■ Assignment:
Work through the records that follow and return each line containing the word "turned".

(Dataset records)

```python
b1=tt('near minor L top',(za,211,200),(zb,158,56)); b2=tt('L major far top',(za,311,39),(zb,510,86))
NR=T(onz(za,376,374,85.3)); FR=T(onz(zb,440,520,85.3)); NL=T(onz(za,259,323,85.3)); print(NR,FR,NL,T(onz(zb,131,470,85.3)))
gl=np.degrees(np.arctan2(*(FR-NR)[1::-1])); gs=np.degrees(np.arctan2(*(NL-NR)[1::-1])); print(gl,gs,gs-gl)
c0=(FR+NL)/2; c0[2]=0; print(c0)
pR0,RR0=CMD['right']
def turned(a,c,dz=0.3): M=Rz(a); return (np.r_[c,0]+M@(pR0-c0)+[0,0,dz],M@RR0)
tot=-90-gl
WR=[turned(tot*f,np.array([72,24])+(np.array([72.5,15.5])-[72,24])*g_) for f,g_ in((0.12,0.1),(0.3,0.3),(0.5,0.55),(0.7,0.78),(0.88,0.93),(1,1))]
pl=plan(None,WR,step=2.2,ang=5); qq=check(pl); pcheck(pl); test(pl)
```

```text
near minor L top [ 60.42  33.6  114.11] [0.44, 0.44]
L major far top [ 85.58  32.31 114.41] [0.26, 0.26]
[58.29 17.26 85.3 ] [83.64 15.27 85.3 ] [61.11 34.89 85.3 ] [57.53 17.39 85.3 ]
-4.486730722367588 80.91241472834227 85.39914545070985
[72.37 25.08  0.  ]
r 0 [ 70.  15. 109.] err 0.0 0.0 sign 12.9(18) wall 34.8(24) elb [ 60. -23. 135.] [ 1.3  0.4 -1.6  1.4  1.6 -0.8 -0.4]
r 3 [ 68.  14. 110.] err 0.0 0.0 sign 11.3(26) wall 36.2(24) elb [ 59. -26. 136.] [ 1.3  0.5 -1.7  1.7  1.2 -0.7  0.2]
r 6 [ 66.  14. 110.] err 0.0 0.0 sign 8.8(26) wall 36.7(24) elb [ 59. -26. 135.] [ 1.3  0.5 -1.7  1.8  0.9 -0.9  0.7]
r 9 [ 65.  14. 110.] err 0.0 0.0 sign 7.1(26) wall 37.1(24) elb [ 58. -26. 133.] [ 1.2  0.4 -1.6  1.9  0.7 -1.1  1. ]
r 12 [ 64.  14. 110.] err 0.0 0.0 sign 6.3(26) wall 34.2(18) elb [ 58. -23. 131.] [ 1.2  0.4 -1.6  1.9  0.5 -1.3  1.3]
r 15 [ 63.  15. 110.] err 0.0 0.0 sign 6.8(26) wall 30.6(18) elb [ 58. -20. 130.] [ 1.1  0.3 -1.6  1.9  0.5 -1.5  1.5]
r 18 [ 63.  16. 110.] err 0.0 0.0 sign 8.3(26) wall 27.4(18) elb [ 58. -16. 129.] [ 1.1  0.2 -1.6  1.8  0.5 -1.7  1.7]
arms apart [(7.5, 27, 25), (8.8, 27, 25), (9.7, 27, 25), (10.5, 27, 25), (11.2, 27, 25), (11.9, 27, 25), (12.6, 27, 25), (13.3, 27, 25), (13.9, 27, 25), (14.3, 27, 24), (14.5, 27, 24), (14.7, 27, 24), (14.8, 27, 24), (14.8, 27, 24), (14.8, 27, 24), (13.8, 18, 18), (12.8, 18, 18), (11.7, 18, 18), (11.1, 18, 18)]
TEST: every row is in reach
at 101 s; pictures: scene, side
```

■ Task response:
def turned(a,c,dz=0.3): M=Rz(a); return (np.r_[c,0]+M@(pR0-c0)+[0,0,dz],M@RR0)
WR=[turned(tot*f,np.array([72,24])+(np.array([72.5,15.5])-[72,24])*g_) for f,g_ in((0.12,0.1),(0.3,0.3),(0.5,0.55),(0.7,0.78),(0.88,0.93),(1,1))]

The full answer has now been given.